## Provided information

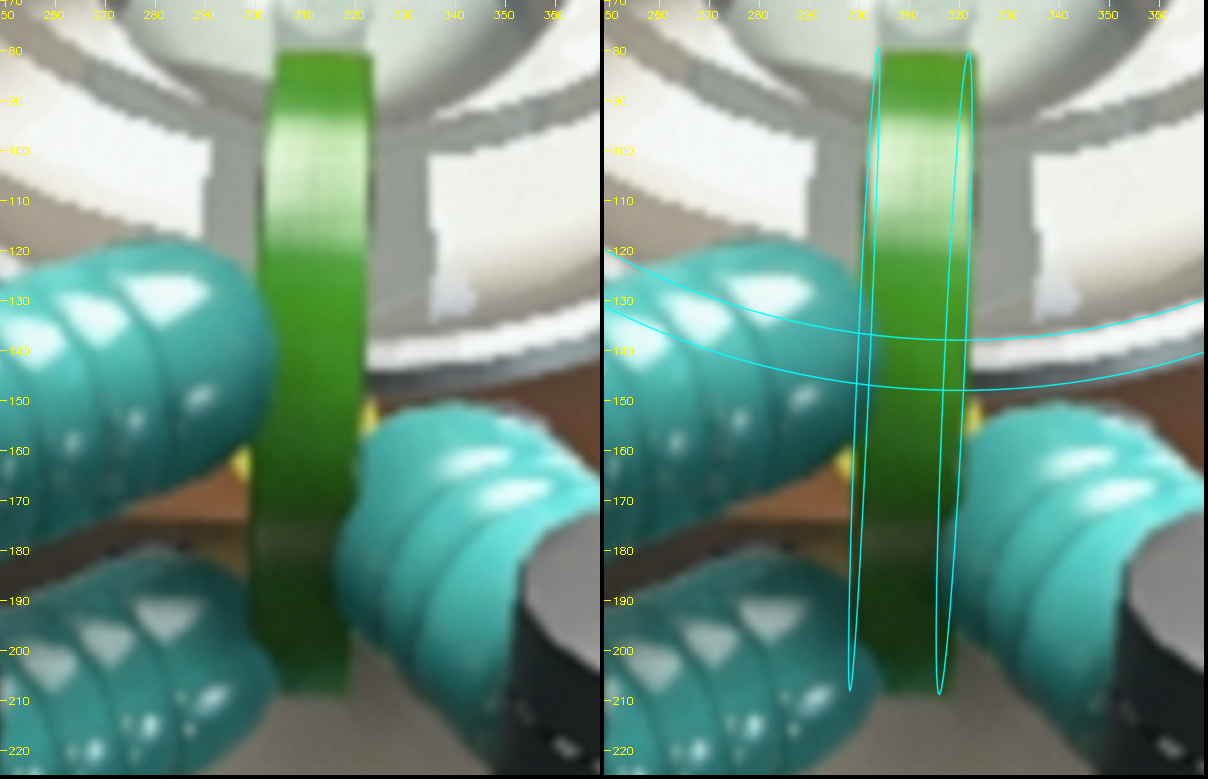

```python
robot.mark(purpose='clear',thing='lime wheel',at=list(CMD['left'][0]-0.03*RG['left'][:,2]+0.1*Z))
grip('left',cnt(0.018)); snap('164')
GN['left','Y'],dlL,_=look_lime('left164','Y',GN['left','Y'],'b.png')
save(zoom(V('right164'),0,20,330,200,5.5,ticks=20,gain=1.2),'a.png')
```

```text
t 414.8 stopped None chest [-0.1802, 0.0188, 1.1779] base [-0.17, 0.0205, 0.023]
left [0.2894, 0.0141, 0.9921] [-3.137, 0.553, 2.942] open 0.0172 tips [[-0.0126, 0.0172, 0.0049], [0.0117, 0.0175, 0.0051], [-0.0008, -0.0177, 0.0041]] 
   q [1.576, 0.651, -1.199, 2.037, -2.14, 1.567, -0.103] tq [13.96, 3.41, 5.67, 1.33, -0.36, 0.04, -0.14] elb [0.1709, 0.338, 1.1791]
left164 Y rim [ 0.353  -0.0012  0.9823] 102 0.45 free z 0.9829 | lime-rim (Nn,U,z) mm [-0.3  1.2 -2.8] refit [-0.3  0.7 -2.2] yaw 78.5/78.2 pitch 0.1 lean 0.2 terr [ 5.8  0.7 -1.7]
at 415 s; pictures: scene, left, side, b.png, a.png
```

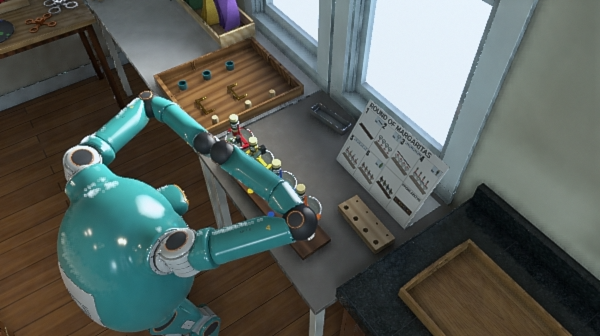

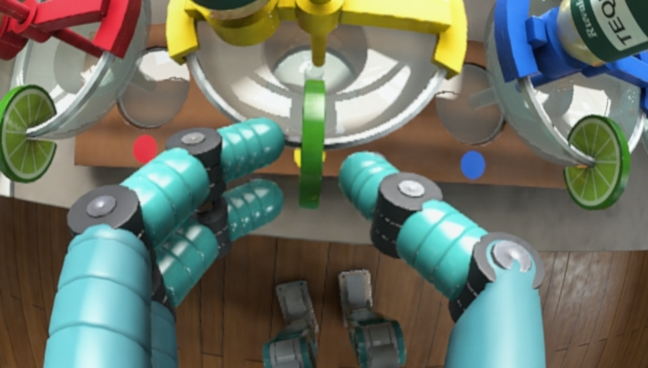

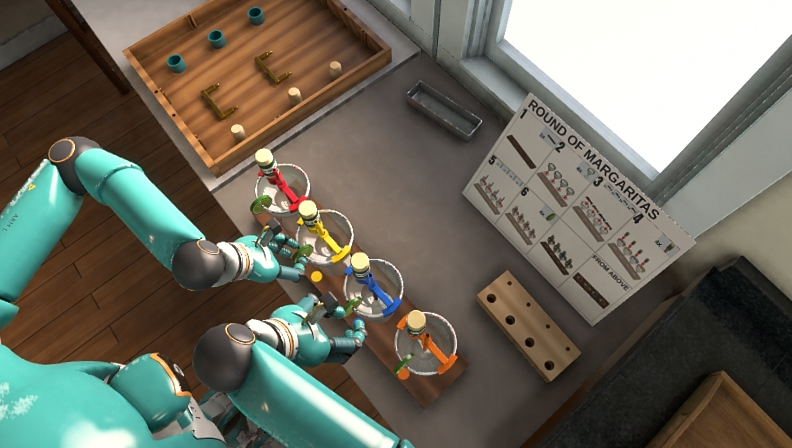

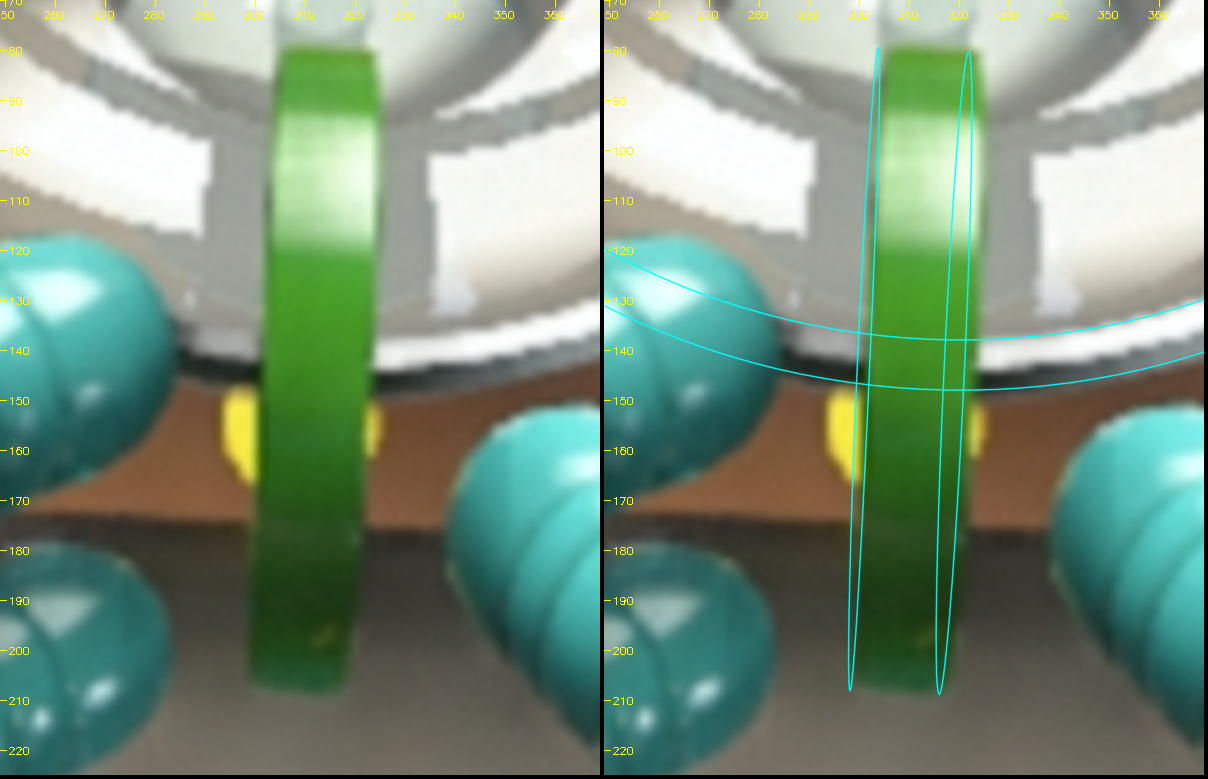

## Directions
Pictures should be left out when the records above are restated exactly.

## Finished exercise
```python
robot.mark(purpose='clear',thing='lime wheel',at=list(CMD['left'][0]-0.03*RG['left'][:,2]+0.1*Z))
grip('left',cnt(0.018)); snap('164')
GN['left','Y'],dlL,_=look_lime('left164','Y',GN['left','Y'],'b.png')
save(zoom(V('right164'),0,20,330,200,5.5,ticks=20,gain=1.2),'a.png')
```

```text
t 414.8 stopped None chest [-0.1802, 0.0188, 1.1779] base [-0.17, 0.0205, 0.023]
left [0.2894, 0.0141, 0.9921] [-3.137, 0.553, 2.942] open 0.0172 tips [[-0.0126, 0.0172, 0.0049], [0.0117, 0.0175, 0.0051], [-0.0008, -0.0177, 0.0041]] 
   q [1.576, 0.651, -1.199, 2.037, -2.14, 1.567, -0.103] tq [13.96, 3.41, 5.67, 1.33, -0.36, 0.04, -0.14] elb [0.1709, 0.338, 1.1791]
left164 Y rim [ 0.353  -0.0012  0.9823] 102 0.45 free z 0.9829 | lime-rim (Nn,U,z) mm [-0.3  1.2 -2.8] refit [-0.3  0.7 -2.2] yaw 78.5/78.2 pitch 0.1 lean 0.2 terr [ 5.8  0.7 -1.7]
at 415 s; pictures: scene, left, side, b.png, a.png
```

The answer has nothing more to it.